Он долго молчит. Так долго и тяжело молчит, что эта тишина становится невыносимой.
— Да, — наконец говорит он и, помолчав, добавляет: — Из-за этого. Есть и другие причины… Все бывает. Но главное — из-за этого.
Он встает и отходит от костра, исчезает в непроглядной тьме, а затем я слышу, как сердито трещит хворост. Может быть, и не хворост даже, а маленькие сухие лиственницы, которые ломаются с треском выстрелов. Вернувшись, Петр подбрасывает в костер охапку сушняка и говорит:
— Так плохо и этак нехорошо. И без того не много тофов осталось, а я пустоцветом прожил, не оставил потомства. А взял бы жену другой нации — все равно бы дети тофами не выросли. Кем угодно, только не тофами…
Я утешаю его, говорю, что не вижу такой опасности, потому что у многих тофаларов растет здоровое, многочисленное потомство, что дети вырастут и продлят тофаларский род, а после — дети их детей, так что не следует особенно расстраиваться. Но все это слова. Они не в состоянии развеселить Петра, развеять его мрачные мысли, а тем более изменить что-либо в этом неравном поединке тофаларов с временем. Не лучше ли помолчать? Не лучше ли помолчать, вместо того чтобы лицемерить?
— Пойду, может, изюбра подкараулю, — говорит Петр. — Днем за белкой охотился и видел след большого самца. Может, придет на зов.

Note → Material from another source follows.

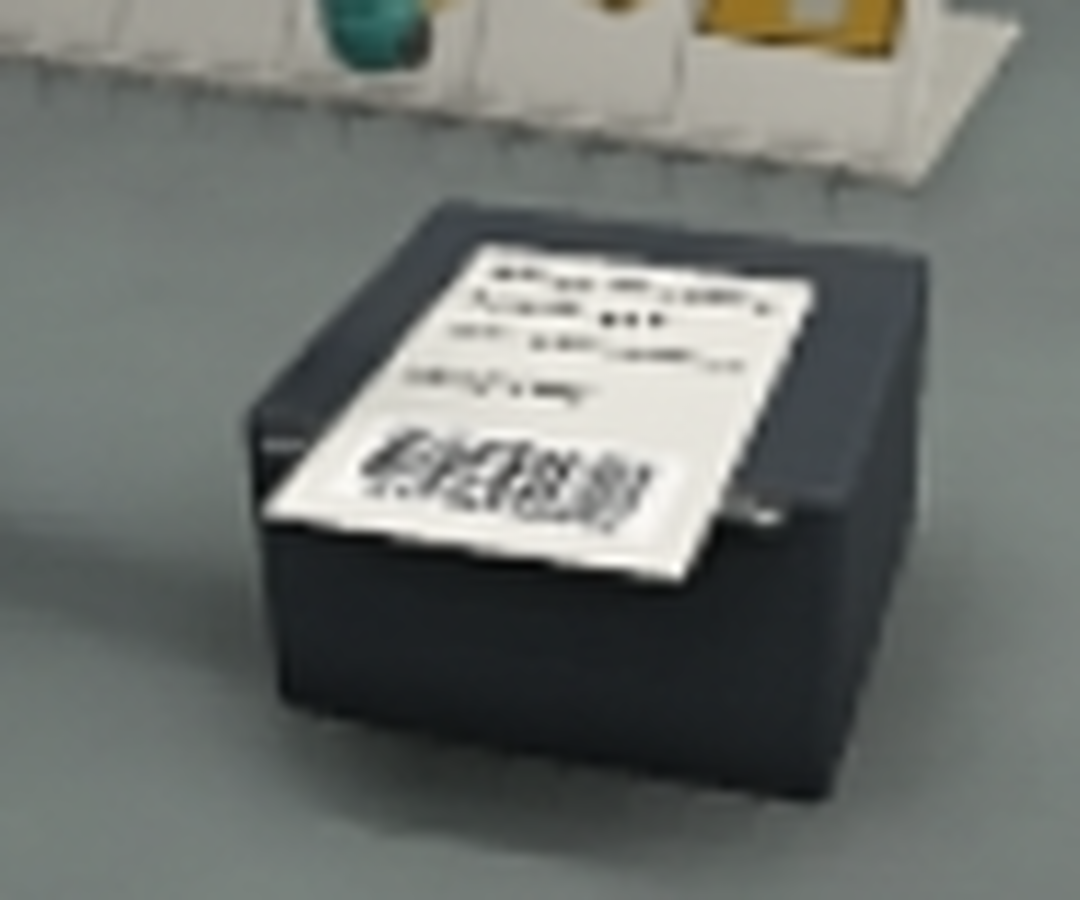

Петр берет карабин, горсть патронов и длинный деревянный манок, обмотанный лентами бересты. Этим манком подзывают изюбра — восточносибирского оленя. Я не раз слыхал о такой охоте. Хотелось бы и самому попытать счастья: услышать, как этот могиканин Тофаларии будет зазывать зверя, подражая его реву, увидеть своими глазами лесного красавца, который покидает чащу, чтобы встретиться с соперником, отбить у него самку. Говорят, эти сражения за право на любовь бывают кровавы и безжалостны. Нередко схватка заканчивается смертью одного из соперников, а иной раз погибают оба, сцепившись намертво ветвистыми рогами и не в силах разъединиться. Умирают голодной смертью. Мне очень хочется пойти с Петром, но он не зовет меня, и я не смею напрашиваться, понимая, что он не столько на охоту рвется, сколько хочет побыть наедине. Иначе сам бы меня позвал. Но он уходит, закинув за плечо карабин. Ночь смыкается за ним, а я сижу в своем спальном мешке и знаю, что уже не смогу заснуть, до утра буду ворочаться с боку на бок, не в силах отогнать печальные мысли. Я и не гоню их. Думаю об одиночестве Петра и о дочери Василия Светлане, девушке с блестящими черными глазами, о старом Унгуштаеве, который мирно спит рядом со мной, а пятеро его детей разбрелись по свету, покинули Тофаларию в поисках иной жизни и, может быть, подходящих для этой жизни друзей и подруг… И еще я думаю о Литве, об исчезнувших пруссах и ятвягах, о селонах. И радуюсь, что не пять родов, а жемайтийцы и аукштайтийцы, дзуки и сувалкийцы живут в моем крае, на моей маленькой и в то же время большой, дышащей полной грудью земле. О многом думаю я, глядя на искрящийся жар костра, как вдруг в лунном свете возникает резкий, тоскливый голос. Если бы я не знал, куда и зачем пошел Петр, я бы не колеблясь решил, что это ревет стосковавшийся по любви изюбр. Но я знаю, куда пошел Петр, и знаю, что это его манок пронизал серебристую тишину. Пронзительный и мощный крик с болью прорезал ночь, прокатился по горам, волнами пробежал по зубчатым верхушкам тайги. Еще раз и еще, еще… Он пробирает меня насквозь, я уже не думаю о звере. Мне кажется, это кричит сам Петр, его боль раздирает ночь. И вместе с тоской, вместе с безнадежным зовом в этом звуке нетрудно уловить гордые, вызывающие ноты, словно два противоречивых чувства — безнадежная тоска и гордость — борются друг с другом, как сцепившиеся рогами звери.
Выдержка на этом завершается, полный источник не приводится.